Manushi has been campaigning for this change to the law for the last 28 years. We welcome the amendment whole heartedly. However there are three concerns.
1. Unless land ceiling laws are also adjusted accordingly to provide for the daughter’s share in agricultural land, the law won’t work. Four southern states — with Andhra Pradesh taking the lead under NTR in 1986— had redressed this wrong by giving coparcenary rights to women. However, there is evidence that a large percentage of women are still not able to claim their due share even in these southern states.
2. The amendment should not lead to a stalemate between Centre and state with the states claiming that agricultural land is a state subject.
3. The Hindu succession Act of 1956 had divided property under two categories: ancestral and self-acquired. Daughters anyway got a negligible share in ancestral property, which too was more often than not robbed by brothers through emotional blackmail or intimidation. A daughter’s rights under self acquired property were negated through the instrument of the will or wasiyat — a provision deliberately brought in to enable fathers to disinherit daughters and leave their wives at the mercy of sons. Succession to the property of their parents was taken away from females by the institution of wasiyat — in 1956 the then law minister Mr. Pataskar had openly declared in the Parliament that the government had introduced the provision of the will specifically to ‘‘enable father to disinherit daughter’’.
My fear is that if a conducive atmosphere is not created, families will convert joint-family property into self-acquired property because then they can disinherit daughters through the will.
The use of the will as an instrument of warfare against women has striking parallels with the use of the sex determination test to selectively target only female foetuses for abortion. In most other parts of the world, neither SDTs nor the will are used in this vicious fashion against women. Just as we have banned the sex determination test in India, so also we must declare illegal such testamentary documents which selectively disinherit women of the family.
I welcome the amendment, but I feel the issue of ancestral property is unresolved. What is ancestral property, is not clearly defined in the amendment. Even so, those women who have substantial ancestral property will benefit from it. The amendment doesn’t apply to self-acquired property.
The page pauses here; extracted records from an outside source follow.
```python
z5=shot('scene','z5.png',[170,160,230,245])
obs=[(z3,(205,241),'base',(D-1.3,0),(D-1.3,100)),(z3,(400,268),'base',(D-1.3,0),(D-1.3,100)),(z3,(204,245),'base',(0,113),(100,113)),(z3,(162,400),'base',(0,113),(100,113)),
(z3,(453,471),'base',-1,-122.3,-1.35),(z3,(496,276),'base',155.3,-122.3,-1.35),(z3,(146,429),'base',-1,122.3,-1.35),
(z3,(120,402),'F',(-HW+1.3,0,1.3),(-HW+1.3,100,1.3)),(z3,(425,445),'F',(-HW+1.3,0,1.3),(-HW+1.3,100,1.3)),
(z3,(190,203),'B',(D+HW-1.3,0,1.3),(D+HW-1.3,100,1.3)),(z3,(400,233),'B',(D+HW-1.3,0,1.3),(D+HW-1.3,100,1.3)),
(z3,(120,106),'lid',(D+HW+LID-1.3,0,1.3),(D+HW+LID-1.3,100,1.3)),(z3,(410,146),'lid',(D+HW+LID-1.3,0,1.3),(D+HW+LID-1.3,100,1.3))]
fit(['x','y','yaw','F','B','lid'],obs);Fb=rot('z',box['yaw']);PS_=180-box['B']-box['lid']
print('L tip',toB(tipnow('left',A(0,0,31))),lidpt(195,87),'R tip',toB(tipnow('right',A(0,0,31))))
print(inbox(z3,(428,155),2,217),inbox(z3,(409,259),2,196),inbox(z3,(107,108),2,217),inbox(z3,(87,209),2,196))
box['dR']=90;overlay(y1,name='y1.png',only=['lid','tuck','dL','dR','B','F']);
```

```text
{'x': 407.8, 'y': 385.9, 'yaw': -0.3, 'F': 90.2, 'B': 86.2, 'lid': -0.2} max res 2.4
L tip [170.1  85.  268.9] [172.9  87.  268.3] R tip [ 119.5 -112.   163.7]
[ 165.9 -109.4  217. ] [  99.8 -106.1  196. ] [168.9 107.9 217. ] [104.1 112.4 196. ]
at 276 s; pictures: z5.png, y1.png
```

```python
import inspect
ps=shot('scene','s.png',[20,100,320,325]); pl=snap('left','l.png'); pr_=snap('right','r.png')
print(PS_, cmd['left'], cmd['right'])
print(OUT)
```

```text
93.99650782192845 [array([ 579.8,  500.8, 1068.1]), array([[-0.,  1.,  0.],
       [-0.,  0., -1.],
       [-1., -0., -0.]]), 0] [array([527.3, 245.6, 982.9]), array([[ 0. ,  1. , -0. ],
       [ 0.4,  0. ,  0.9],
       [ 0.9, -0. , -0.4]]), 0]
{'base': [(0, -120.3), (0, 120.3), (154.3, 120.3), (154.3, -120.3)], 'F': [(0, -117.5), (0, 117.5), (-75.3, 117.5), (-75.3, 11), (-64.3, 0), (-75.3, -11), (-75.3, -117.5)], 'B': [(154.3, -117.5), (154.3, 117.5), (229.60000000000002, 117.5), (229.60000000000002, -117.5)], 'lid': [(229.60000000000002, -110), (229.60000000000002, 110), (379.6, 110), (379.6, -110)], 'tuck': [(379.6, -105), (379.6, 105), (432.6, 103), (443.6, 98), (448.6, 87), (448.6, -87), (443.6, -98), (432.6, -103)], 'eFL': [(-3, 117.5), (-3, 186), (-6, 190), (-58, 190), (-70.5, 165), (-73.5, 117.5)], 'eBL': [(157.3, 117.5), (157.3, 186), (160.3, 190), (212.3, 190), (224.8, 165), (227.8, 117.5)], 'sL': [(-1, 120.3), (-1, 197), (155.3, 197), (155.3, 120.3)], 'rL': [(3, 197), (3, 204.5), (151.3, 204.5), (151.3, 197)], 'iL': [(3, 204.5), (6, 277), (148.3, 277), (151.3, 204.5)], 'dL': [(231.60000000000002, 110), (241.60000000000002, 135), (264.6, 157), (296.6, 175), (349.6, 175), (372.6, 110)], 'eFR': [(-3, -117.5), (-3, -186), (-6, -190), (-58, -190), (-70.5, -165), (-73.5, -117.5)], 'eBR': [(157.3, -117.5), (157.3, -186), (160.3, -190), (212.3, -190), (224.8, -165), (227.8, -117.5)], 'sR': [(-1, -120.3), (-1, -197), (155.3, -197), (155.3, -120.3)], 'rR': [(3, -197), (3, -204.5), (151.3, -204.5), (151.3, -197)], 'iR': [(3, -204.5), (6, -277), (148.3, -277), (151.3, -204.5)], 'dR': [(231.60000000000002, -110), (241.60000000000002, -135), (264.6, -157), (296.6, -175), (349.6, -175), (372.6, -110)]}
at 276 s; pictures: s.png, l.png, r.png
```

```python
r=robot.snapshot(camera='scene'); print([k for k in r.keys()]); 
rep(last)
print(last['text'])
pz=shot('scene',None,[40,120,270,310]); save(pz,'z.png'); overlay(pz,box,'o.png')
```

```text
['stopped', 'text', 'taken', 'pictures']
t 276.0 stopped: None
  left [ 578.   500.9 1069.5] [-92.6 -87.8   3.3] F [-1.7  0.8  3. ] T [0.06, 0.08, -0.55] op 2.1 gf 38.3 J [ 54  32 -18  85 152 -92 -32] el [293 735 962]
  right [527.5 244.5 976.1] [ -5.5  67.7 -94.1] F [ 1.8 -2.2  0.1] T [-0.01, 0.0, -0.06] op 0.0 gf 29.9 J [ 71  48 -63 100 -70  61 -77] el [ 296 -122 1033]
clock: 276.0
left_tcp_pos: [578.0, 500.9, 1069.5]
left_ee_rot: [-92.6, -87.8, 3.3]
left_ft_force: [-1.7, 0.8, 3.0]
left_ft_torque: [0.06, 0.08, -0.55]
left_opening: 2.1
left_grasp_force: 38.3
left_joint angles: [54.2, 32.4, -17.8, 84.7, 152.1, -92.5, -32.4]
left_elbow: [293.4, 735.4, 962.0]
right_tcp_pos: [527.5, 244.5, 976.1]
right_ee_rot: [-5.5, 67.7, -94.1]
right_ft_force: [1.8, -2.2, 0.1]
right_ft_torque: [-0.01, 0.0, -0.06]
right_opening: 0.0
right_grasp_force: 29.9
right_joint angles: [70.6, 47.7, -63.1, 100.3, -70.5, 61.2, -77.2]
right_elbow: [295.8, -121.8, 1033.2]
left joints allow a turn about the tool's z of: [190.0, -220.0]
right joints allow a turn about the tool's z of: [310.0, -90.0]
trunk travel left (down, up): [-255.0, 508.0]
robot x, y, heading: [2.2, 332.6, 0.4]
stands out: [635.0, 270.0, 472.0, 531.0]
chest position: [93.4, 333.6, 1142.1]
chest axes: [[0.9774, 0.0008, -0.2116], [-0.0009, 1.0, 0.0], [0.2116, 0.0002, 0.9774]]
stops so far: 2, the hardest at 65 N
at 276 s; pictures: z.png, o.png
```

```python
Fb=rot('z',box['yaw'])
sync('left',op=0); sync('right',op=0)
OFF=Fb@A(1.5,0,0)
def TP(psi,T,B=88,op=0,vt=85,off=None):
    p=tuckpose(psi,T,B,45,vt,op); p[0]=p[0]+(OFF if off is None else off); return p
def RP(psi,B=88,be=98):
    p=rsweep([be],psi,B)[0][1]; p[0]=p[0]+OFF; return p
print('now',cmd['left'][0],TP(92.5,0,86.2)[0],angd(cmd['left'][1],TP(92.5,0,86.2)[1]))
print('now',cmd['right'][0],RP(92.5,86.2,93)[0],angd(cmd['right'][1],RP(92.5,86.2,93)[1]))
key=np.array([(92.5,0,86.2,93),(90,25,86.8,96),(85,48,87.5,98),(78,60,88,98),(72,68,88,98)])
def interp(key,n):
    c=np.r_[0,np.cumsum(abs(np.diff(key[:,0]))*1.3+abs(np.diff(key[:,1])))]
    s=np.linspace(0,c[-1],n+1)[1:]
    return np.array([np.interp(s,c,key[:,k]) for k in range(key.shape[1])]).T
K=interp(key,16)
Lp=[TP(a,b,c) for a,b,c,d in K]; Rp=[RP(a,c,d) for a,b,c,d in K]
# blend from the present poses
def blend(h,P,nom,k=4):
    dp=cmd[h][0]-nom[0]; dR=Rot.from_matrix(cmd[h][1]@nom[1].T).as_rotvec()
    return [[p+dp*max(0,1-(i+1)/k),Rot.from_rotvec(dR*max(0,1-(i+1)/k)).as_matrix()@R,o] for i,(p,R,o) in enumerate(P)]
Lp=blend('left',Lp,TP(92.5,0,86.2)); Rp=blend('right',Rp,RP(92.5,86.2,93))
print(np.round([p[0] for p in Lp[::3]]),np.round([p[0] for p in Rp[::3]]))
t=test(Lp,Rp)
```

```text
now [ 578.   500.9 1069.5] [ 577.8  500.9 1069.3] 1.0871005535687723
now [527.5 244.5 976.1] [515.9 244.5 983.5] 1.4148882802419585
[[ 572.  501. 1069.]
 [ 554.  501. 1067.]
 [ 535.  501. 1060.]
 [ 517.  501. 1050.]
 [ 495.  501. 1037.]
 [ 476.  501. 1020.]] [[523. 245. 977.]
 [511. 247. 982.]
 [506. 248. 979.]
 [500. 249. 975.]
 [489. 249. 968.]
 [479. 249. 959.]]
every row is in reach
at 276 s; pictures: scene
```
Of course I welcome the amendment. In fact, all laws unequal to women should be changed, gradually but certainly. It will initially shock society but eventually society will have to come to terms with it. It will accept the fact that it has to give equal rights to all — man or woman. How can parents discriminate amongst their children? All children should be treated equally, and the law should be ideal. If it is a law, it should be perfect.
This should have been done more than 20 years ago. I don’t know if it will empower women, but it would give them more rights than before.
Kamini Jaiswal (lawyer):
It’s a very welcome step that we recognise sons as equal to daughters. I firmly believe that it will go a long way to wipe away the malaise of dowry that exists in India — where daughters are given dowry and disinherited from the family property. It will make women more secure. They won’t have to put up with the rubbish of in-laws demanding dowry because it will provide them with financial security.